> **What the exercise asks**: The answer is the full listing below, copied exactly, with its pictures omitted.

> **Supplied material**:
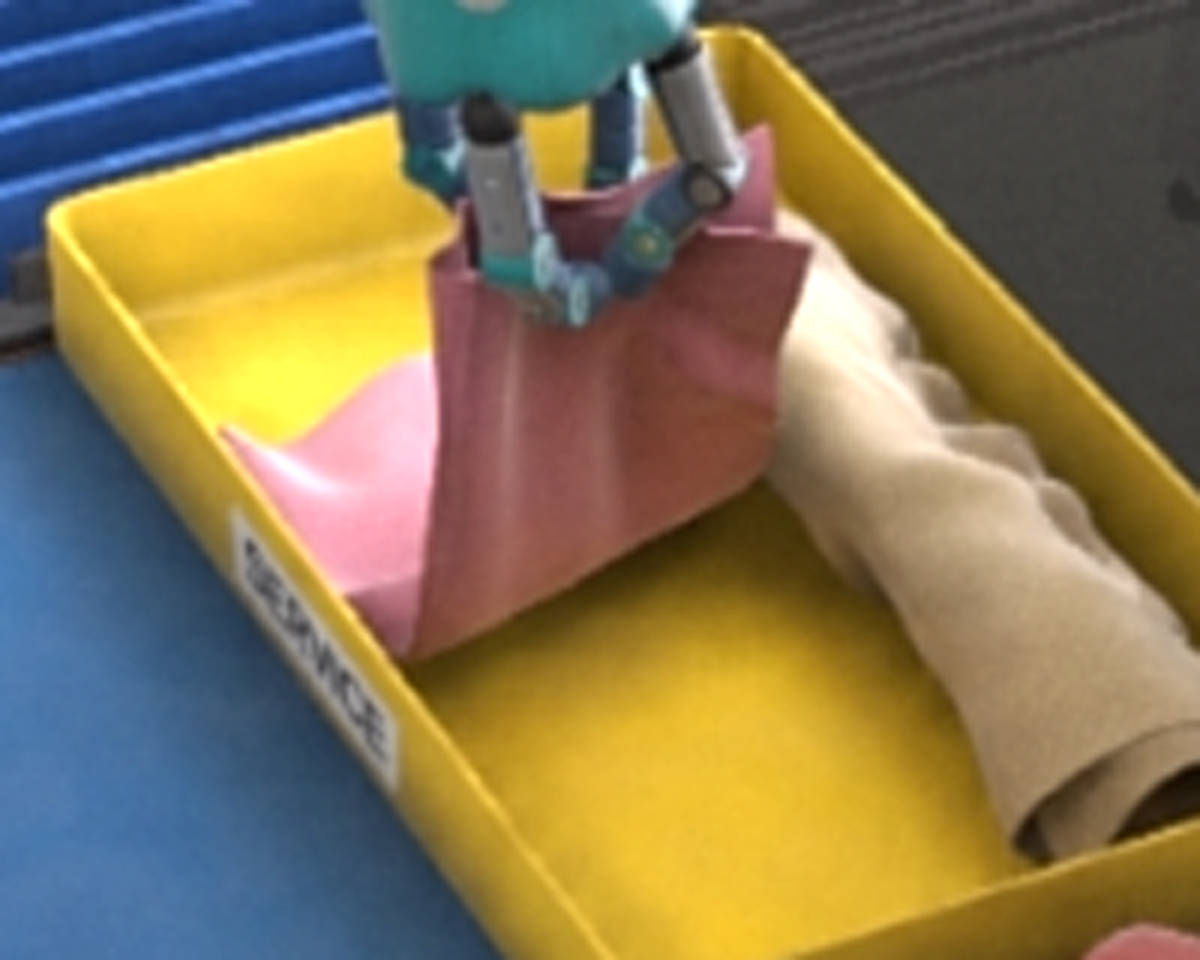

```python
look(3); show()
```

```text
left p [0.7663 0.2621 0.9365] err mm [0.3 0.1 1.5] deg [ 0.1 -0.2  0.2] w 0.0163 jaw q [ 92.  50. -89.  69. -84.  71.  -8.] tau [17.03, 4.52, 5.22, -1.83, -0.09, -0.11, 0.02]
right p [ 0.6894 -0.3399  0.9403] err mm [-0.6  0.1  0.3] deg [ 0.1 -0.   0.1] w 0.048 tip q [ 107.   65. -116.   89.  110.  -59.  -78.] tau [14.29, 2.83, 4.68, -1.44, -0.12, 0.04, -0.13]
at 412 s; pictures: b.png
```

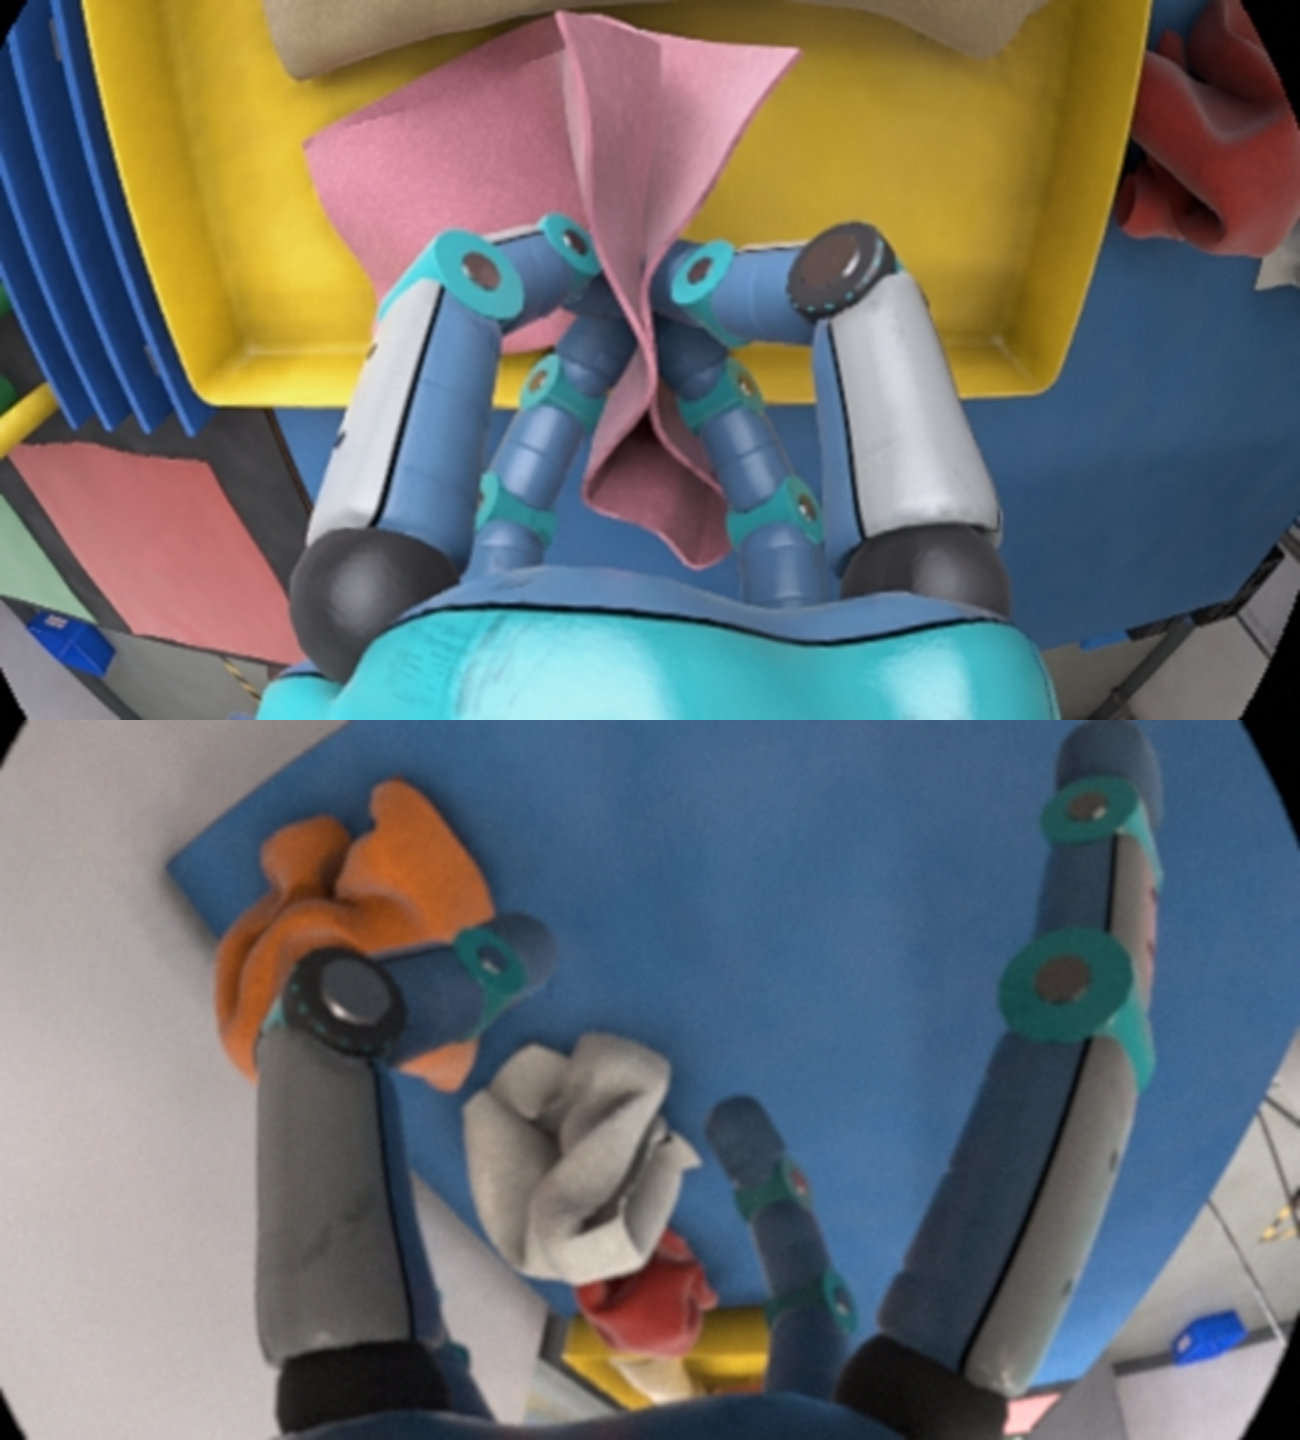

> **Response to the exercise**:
```python
look(3); show()
```

```text
left p [0.7663 0.2621 0.9365] err mm [0.3 0.1 1.5] deg [ 0.1 -0.2  0.2] w 0.0163 jaw q [ 92.  50. -89.  69. -84.  71.  -8.] tau [17.03, 4.52, 5.22, -1.83, -0.09, -0.11, 0.02]
right p [ 0.6894 -0.3399  0.9403] err mm [-0.6  0.1  0.3] deg [ 0.1 -0.   0.1] w 0.048 tip q [ 107.   65. -116.   89.  110.  -59.  -78.] tau [14.29, 2.83, 4.68, -1.44, -0.12, 0.04, -0.13]
at 412 s; pictures: b.png
```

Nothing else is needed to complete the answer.